Are you sick of pumpkin yet? I hope not because I have several more pumpkin recipes to share with you.
Breakfast is one of my favorite meals of the day. So I have it for dinner quite often. You know, Brinner.
One dish I have on special occasions is French toast. Or when I want to treat myself. Remember this Pain Perdu I made after my trip to New Orleans? Oh mama.
This Oven Baked Pumpkin French Toast is so simple and can be prepared the night before. Or if you forget (ahem), it can be prepared an hour ahead of time.
I made these into muffins because I wanted to freeze them for an easy peasy breakfast.
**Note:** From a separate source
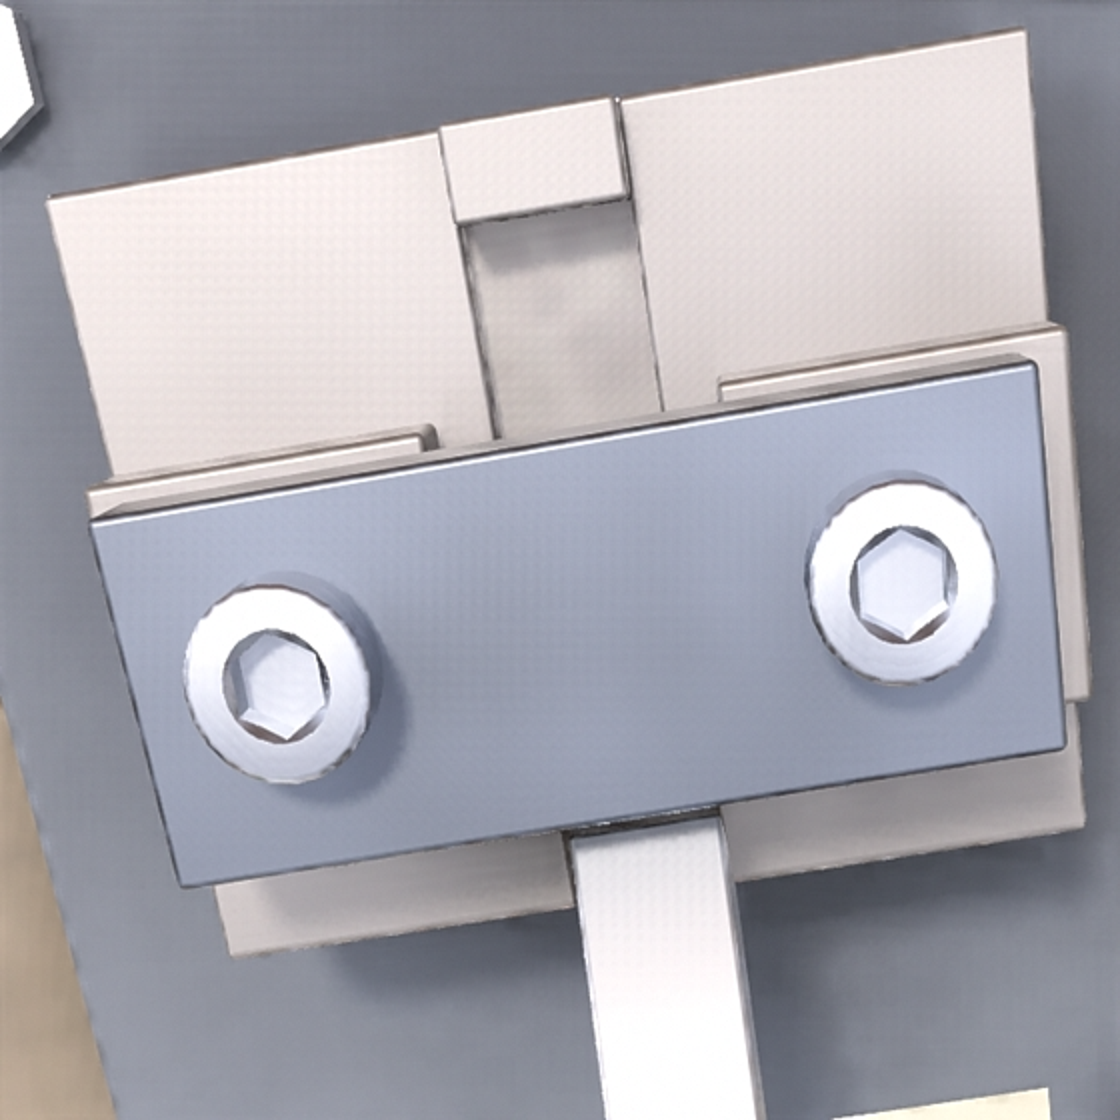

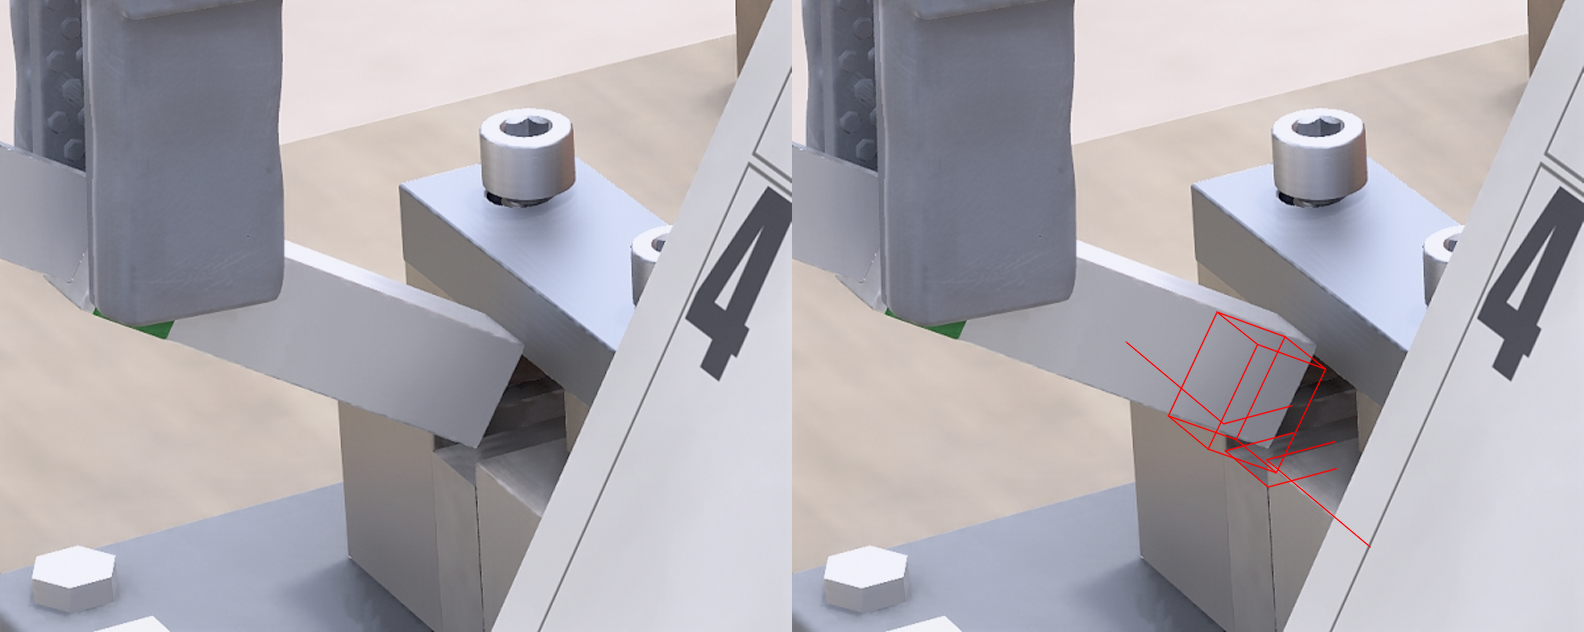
Truth here: I am not a morning person. On weekends I enjoy my sleep and then wake up, leisurely get ready and then make breakfast.
This recipe is going on my rotation for its simplicity and hint of pumpkin-ness.
- 6-7 cups cubed bread (French, Brioche, or Challah)
- 4 eggs
- ½ c milk
- ¼ c heavy whipping cream
- 2 c pumpkin purée
- 2 Tbsp brown sugar
- 1 tsp vanilla extract
- 1½ tsp pumpkin pie spice
- 1 tsp ground cinnamon
- Topping:
- 2 Tbsp flour
- 2 Tbsp brown sugar
- 1 tsp pumpkin pie spice
- 2 Tbsp cold butter, diced
- Additional Toppings:
- Confectioners Sugar
- Maple Syrup
- *Note: the pumpkin batter can be prepared and bread soaked for one hour or overnight. The longer it soaks the more flavor you will get. If you do soak it overnight, I would reduce the amount of bread to 5-6 cups.
- Combine eggs, milk, whipping cream, pumpkin, brown sugar, vanilla extract, and spices in a large mixing bowl. Add chunks of bread and mix until bread is immersed in pumpkin mixture. Cover and refrigerate for one hour to overnight.
- When ready to bake, preheat oven to 350 degrees.
- Using a cookie scoop, divide soaked bread among 12 muffin tins.
- Add topping ingredients to a small bowl. Mix together ingredients until butter is crumbled into small pieces. Top bread with flour mixture.
- Bake for 20 minutes.
- Sprinkle with confectioners sugar. Serve with great maple syrup.